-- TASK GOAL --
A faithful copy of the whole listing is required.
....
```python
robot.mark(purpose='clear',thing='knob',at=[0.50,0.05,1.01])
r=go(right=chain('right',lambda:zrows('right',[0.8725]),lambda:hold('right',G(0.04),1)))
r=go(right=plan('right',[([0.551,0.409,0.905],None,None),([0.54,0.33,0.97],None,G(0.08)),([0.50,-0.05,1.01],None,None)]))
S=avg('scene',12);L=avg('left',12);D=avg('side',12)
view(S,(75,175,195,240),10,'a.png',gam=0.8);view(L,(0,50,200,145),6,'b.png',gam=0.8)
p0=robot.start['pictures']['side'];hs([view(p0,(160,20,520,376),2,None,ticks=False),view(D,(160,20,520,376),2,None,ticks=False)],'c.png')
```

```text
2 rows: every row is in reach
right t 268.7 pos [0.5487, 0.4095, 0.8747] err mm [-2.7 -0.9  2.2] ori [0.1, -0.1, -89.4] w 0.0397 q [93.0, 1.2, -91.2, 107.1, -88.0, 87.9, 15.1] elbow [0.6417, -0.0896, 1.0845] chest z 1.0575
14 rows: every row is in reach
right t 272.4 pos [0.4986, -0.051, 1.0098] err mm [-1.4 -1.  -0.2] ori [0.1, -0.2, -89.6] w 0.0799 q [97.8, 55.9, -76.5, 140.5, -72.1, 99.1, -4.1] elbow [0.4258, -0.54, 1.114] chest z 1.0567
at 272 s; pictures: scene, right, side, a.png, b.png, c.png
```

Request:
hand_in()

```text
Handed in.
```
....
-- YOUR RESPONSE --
```python
robot.mark(purpose='clear',thing='knob',at=[0.50,0.05,1.01])
r=go(right=chain('right',lambda:zrows('right',[0.8725]),lambda:hold('right',G(0.04),1)))
r=go(right=plan('right',[([0.551,0.409,0.905],None,None),([0.54,0.33,0.97],None,G(0.08)),([0.50,-0.05,1.01],None,None)]))
S=avg('scene',12);L=avg('left',12);D=avg('side',12)
view(S,(75,175,195,240),10,'a.png',gam=0.8);view(L,(0,50,200,145),6,'b.png',gam=0.8)
p0=robot.start['pictures']['side'];hs([view(p0,(160,20,520,376),2,None,ticks=False),view(D,(160,20,520,376),2,None,ticks=False)],'c.png')
```

```text
2 rows: every row is in reach
right t 268.7 pos [0.5487, 0.4095, 0.8747] err mm [-2.7 -0.9  2.2] ori [0.1, -0.1, -89.4] w 0.0397 q [93.0, 1.2, -91.2, 107.1, -88.0, 87.9, 15.1] elbow [0.6417, -0.0896, 1.0845] chest z 1.0575
14 rows: every row is in reach
right t 272.4 pos [0.4986, -0.051, 1.0098] err mm [-1.4 -1.  -0.2] ori [0.1, -0.2, -89.6] w 0.0799 q [97.8, 55.9, -76.5, 140.5, -72.1, 99.1, -4.1] elbow [0.4258, -0.54, 1.114] chest z 1.0567
at 272 s; pictures: scene, right, side, a.png, b.png, c.png
```

Request:
hand_in()

```text
Handed in.
```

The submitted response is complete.